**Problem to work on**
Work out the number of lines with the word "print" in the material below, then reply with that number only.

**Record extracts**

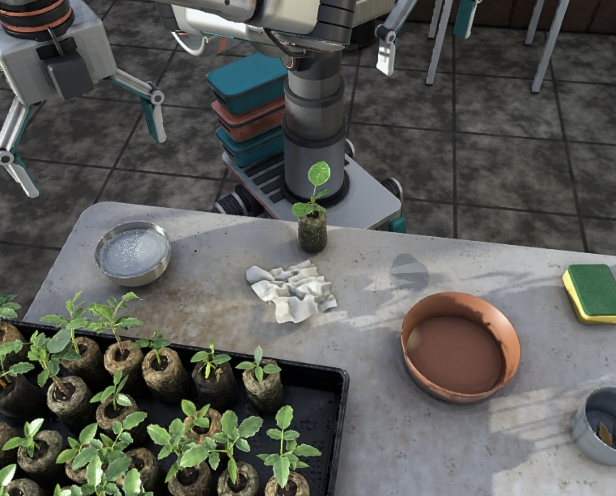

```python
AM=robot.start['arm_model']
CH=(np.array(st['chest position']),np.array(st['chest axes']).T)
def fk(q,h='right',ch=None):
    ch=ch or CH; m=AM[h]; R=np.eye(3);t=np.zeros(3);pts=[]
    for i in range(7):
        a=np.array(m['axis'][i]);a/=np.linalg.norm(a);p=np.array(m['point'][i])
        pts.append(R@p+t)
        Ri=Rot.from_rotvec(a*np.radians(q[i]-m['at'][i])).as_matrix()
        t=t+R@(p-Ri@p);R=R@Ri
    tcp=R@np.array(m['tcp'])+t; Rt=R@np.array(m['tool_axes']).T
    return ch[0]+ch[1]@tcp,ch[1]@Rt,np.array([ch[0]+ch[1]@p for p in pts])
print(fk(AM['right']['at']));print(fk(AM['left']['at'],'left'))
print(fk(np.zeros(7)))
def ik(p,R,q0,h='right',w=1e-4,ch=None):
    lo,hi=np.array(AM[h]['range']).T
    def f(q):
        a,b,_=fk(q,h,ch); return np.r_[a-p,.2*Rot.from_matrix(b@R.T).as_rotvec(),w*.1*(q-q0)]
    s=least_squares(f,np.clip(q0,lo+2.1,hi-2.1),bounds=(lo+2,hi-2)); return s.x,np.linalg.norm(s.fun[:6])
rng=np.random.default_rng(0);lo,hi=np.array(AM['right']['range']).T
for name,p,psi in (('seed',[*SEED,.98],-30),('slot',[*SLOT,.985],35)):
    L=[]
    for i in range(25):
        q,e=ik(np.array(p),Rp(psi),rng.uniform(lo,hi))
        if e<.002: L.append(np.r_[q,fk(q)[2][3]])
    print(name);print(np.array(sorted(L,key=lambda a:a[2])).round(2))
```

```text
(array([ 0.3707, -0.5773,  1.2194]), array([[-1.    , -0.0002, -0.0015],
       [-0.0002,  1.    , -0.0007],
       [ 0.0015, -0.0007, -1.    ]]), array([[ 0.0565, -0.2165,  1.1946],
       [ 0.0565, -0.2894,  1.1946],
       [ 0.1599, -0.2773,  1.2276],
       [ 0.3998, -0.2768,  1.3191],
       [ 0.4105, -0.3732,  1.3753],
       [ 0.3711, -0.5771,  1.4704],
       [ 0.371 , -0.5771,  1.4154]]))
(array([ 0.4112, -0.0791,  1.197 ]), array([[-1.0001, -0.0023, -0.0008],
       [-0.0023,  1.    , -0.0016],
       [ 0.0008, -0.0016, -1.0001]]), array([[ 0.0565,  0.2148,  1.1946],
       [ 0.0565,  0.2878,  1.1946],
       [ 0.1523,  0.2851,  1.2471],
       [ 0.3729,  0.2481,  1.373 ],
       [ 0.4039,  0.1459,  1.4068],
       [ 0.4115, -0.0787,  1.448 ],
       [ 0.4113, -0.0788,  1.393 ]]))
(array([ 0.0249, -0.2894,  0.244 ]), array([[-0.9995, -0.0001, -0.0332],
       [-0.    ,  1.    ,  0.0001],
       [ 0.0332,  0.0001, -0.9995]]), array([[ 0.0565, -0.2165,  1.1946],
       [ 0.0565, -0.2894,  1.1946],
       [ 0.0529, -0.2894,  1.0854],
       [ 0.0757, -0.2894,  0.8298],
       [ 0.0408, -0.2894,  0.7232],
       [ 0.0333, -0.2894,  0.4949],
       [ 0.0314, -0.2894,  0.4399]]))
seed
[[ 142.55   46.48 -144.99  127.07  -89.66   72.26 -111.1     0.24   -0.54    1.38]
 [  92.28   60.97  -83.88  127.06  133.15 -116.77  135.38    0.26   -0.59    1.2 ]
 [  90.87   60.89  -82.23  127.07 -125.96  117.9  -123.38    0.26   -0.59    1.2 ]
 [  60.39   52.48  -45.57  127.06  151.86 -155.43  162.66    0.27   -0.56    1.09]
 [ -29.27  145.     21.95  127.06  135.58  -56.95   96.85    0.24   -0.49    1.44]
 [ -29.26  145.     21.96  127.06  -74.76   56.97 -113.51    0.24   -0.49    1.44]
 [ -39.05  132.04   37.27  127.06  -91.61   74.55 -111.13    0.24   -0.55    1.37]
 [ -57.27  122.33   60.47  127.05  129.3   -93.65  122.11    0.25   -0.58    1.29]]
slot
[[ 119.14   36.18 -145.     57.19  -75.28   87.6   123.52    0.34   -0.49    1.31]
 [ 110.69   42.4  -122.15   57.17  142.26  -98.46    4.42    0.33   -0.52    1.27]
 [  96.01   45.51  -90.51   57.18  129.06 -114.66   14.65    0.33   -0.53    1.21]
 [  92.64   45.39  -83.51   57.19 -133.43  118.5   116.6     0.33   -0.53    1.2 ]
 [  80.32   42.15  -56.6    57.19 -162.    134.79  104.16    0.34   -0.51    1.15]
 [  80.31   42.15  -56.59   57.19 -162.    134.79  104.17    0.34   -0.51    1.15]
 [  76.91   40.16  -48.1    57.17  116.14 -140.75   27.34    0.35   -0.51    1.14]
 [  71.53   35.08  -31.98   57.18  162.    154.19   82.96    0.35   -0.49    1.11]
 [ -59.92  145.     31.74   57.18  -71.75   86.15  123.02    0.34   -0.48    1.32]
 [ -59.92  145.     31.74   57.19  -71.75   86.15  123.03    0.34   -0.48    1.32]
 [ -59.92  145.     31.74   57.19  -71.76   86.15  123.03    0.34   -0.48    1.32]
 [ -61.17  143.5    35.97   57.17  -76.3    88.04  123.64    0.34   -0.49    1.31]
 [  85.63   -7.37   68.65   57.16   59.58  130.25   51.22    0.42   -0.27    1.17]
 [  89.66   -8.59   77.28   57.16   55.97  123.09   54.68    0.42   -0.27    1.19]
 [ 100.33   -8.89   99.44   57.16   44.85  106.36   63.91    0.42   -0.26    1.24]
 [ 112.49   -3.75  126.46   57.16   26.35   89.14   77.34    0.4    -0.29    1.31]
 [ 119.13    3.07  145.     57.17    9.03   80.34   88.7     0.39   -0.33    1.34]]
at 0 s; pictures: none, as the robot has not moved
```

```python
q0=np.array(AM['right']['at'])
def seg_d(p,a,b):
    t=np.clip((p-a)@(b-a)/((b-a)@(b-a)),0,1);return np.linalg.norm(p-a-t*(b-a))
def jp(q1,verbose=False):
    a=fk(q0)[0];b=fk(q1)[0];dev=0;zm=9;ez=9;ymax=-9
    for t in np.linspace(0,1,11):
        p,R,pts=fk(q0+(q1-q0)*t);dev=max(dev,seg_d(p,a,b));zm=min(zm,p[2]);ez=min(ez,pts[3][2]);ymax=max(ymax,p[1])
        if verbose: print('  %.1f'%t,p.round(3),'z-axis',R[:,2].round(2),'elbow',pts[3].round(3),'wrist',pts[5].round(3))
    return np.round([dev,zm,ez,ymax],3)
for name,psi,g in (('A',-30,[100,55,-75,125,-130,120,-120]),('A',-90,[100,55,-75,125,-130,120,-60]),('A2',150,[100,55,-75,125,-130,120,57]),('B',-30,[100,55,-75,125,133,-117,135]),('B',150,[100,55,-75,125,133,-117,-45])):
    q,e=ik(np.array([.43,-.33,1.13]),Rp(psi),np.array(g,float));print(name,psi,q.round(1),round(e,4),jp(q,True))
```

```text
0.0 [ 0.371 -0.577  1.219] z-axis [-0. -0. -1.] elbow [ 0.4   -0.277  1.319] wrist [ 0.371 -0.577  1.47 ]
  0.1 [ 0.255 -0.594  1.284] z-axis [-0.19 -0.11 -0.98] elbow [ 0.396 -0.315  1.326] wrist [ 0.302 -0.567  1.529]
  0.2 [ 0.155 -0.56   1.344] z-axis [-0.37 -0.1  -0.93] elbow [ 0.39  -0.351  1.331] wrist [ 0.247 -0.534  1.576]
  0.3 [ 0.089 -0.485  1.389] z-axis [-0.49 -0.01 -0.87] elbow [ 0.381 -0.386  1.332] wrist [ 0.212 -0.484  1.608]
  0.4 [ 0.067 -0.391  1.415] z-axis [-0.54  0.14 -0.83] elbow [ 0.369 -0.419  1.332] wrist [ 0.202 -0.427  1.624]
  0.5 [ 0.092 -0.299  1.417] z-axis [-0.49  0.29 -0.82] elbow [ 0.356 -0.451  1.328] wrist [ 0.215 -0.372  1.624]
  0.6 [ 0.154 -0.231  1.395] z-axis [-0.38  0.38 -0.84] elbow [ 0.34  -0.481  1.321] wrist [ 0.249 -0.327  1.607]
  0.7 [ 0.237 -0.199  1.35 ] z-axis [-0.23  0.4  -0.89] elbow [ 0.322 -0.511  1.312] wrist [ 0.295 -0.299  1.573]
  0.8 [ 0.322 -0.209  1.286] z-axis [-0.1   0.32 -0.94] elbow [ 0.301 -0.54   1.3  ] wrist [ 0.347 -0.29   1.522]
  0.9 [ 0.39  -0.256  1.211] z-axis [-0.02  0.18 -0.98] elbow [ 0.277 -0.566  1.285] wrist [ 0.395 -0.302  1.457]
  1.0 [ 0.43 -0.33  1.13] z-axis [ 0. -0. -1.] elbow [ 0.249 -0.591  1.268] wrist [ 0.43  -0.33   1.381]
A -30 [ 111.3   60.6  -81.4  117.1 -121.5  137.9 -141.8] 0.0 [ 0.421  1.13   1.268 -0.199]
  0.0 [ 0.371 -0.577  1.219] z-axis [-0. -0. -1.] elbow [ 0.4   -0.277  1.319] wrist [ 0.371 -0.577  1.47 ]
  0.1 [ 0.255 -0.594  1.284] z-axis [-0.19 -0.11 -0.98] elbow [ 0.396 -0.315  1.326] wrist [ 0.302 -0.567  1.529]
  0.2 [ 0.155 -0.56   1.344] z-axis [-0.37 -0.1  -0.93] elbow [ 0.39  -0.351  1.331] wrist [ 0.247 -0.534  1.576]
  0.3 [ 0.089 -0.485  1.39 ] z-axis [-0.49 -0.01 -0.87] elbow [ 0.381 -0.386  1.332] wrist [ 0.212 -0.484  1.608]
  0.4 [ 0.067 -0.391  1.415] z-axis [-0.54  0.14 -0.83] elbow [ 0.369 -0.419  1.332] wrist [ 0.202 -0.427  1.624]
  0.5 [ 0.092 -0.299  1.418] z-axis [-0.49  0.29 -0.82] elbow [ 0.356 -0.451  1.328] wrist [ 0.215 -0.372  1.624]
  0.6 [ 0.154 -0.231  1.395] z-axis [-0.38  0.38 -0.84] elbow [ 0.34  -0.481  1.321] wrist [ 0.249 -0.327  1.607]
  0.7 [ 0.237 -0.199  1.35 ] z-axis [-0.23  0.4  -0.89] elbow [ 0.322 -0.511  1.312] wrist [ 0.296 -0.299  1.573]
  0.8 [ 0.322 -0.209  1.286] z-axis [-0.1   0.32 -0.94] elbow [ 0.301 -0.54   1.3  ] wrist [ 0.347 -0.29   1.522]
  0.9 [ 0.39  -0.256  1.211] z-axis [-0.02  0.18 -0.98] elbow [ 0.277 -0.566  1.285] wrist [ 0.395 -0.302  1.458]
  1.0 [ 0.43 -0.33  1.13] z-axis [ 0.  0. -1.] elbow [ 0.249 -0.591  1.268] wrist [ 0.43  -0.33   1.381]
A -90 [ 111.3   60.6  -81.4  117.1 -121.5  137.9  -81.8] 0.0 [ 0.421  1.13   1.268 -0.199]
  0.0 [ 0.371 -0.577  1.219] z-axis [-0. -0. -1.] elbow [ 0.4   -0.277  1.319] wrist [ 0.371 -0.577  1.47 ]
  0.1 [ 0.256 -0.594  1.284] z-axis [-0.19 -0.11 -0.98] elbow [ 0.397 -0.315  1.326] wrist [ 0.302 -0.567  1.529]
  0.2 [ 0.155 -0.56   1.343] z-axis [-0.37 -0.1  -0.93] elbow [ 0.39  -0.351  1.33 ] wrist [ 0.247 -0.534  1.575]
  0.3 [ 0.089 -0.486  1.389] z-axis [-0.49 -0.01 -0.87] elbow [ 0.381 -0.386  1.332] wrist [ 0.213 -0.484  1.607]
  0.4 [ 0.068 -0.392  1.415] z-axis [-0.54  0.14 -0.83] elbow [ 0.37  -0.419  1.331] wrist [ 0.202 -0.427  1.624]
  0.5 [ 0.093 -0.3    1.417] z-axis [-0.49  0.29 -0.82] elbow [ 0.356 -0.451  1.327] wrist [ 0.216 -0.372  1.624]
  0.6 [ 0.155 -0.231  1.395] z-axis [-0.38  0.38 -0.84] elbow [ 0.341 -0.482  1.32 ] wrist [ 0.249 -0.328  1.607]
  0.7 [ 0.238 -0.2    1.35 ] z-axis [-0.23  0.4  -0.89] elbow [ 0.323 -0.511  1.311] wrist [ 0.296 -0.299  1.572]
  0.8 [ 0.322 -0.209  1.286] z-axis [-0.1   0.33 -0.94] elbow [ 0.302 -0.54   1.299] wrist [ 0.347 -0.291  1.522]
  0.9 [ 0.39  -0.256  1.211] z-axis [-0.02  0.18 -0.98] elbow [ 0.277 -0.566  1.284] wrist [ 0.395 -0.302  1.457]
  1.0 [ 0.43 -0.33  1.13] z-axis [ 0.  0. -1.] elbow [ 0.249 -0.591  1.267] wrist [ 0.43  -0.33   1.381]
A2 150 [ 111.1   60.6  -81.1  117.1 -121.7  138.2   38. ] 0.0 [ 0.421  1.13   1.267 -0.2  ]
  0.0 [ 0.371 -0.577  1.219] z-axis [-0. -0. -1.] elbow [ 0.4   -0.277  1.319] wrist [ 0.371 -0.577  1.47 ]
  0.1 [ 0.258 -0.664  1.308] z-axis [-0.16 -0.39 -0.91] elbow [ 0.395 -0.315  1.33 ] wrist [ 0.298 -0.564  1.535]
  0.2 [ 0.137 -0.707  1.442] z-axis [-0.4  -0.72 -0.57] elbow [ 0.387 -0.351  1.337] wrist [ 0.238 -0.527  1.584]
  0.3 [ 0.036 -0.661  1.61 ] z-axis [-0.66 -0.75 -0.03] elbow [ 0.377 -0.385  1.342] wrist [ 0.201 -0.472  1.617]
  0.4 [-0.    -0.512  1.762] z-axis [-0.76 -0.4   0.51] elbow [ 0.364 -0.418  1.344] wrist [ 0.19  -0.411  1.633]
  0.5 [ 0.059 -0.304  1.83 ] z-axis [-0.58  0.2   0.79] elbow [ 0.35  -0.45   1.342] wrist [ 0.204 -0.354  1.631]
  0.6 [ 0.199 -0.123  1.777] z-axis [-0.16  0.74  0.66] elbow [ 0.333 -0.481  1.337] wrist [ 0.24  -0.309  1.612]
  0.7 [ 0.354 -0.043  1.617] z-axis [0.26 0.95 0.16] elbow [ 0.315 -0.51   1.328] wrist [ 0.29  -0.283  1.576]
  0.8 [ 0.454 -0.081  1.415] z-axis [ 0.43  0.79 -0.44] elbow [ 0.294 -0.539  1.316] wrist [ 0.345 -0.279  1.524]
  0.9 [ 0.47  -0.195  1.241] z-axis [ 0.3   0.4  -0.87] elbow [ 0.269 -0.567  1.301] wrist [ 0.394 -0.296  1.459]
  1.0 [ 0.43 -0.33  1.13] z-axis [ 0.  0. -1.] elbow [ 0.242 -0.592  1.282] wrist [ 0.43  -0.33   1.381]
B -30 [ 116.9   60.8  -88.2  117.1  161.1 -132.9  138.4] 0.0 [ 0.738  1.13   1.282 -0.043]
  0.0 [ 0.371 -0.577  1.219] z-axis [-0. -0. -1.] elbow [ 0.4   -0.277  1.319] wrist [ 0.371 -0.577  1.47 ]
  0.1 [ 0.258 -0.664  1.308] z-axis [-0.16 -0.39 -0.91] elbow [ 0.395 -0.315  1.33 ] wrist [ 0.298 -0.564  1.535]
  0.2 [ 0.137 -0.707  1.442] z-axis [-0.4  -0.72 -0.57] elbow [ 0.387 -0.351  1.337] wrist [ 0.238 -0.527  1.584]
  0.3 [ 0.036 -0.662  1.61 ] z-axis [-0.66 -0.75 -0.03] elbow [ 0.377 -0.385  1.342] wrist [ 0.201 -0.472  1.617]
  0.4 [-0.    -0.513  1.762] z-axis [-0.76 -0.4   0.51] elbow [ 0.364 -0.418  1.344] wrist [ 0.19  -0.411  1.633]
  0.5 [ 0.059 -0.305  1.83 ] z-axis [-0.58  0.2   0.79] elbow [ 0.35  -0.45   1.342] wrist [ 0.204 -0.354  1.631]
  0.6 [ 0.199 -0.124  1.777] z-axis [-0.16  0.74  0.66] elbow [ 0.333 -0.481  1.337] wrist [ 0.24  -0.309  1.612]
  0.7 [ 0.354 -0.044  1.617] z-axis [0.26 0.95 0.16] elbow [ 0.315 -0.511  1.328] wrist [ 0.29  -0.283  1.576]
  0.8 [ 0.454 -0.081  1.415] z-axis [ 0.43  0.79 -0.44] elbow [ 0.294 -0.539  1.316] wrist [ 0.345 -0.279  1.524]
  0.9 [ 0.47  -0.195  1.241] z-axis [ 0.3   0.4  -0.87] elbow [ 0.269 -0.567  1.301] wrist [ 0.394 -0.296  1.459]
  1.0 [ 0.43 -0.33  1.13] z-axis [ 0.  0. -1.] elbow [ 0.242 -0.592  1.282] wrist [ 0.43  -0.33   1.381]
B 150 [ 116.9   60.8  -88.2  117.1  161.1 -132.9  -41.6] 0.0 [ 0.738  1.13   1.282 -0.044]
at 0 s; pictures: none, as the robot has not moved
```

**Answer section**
5